Friday 13 December 2019

It's All Performance Art 47

One more time, Gentle Reader, I am seated in front of this laptop not having a clue what I am going to write.  But that's okay.  Life goes on, with or without me, with or without you, life is still going to keep going on.  Not exactly a comforting notion, this.  It kind of reminds us of how inessential we are.  We're just here, DNA products of the combined DNA of our parents, who are the products of the combined DNA of their own parents, and so the beat goes on.  And on. 

We are all so dreadfully mortal.  But so wonderfully eternal, as well.  I had a dream last night that suggested where I will be living and working after I die.  In heaven, I would imagine.  But I was talking with a friend who has been dead the last ten years or so, and, in this dream,  she is in a wooden house that contains a coffee shop, and apparently I will be living and working there with her.  I had an interview with the owner of the place, and we did the whole interview in fluent Spanish.  One of my Colombian friends was also visiting and when I was inside, I found a cousin of mine (she died around eight years ago), so we were chatting and I introduced her to my Colombian friend.

Now is this really how things are going to look for me after I die?  Who only knows, but the concept is intriguing.  In the meantime, we all still have this life to get through.  It helps knowing that the really unpleasant parts for me, such as Christmas, are temporary, and that I will get through them, if I just concentrate on being happy for each moment, as a gift, or kind of.  But I am a Christian and naturally this should be a particularly joyful time of year for me.  Should be.  Uh-huh.  But it isn't.  I can focus on Christ and I can know that he will get me through it, but it never is really joyful for me, knowing that I am not really wanted anywhere (this is not self-pity, by the way, darlings, but the reality of what I experience every year.  Suck it up if you don't like reading it!).  But neither was Jesus at his birth wanted anywhere, except by his parents, and I don't even have parents, but I'm sure that first Christmas was anything but easy for either Mary or Joseph. 

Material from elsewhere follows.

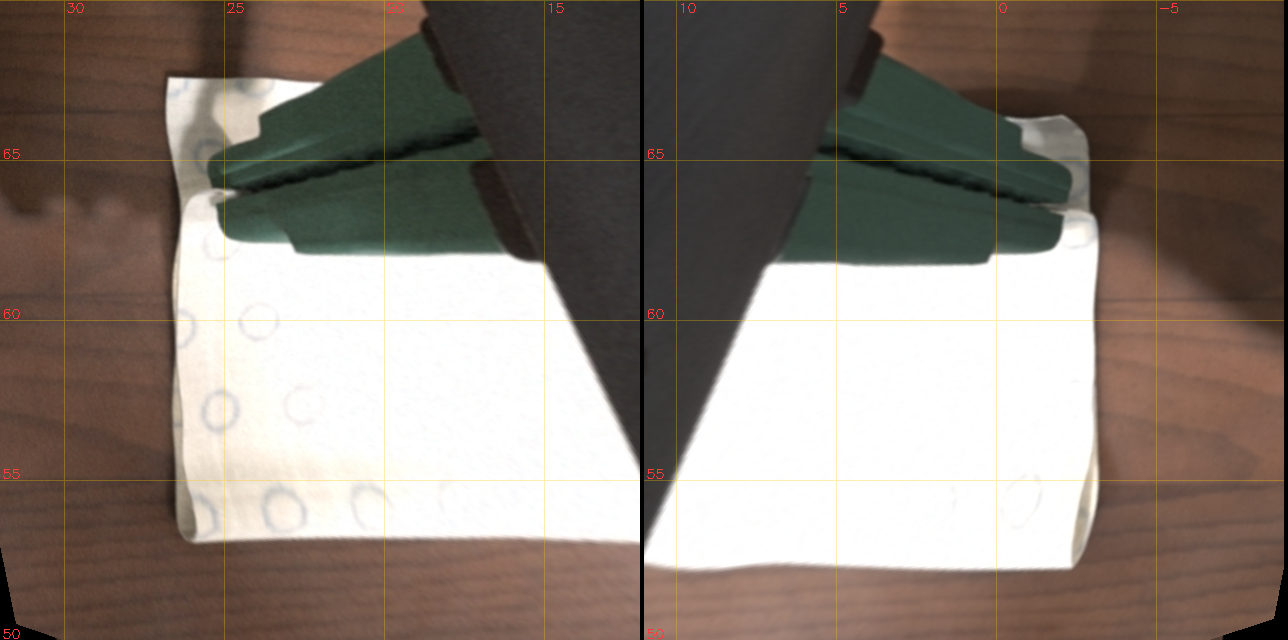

I expect that someone will invite me, at least for a coffee at the neighbourhood Starbucks or Blenz, this Christmas Day.  I am simply keeping people at church on alert.  Nothing fancy.  Dinner isn't essential, just human presence.  Could it be more simple, less complicated?  Years and years of not being welcome anywhere at Christmas has put a lot of strain on my friendships, and I am concerned that if this also becomes the annual pattern at St. Faith's, even if I survive there as a member, my relationships with the people are going to be always limited, compromised, uncomfortable and even somewhat bitter.

Hello?  Anyone out there?

If any of the Anglicans in my parish church, after reading yesterday's blog, will deign to reach out to me on Christmas Day, that will be both a surprise and a blessing.  I am not holding my breath.  Everyone has their excuses, after all, and the presence of someone who is alone and unwanted can be a major spoiler at any festive occasion.  I understand.  I do, really.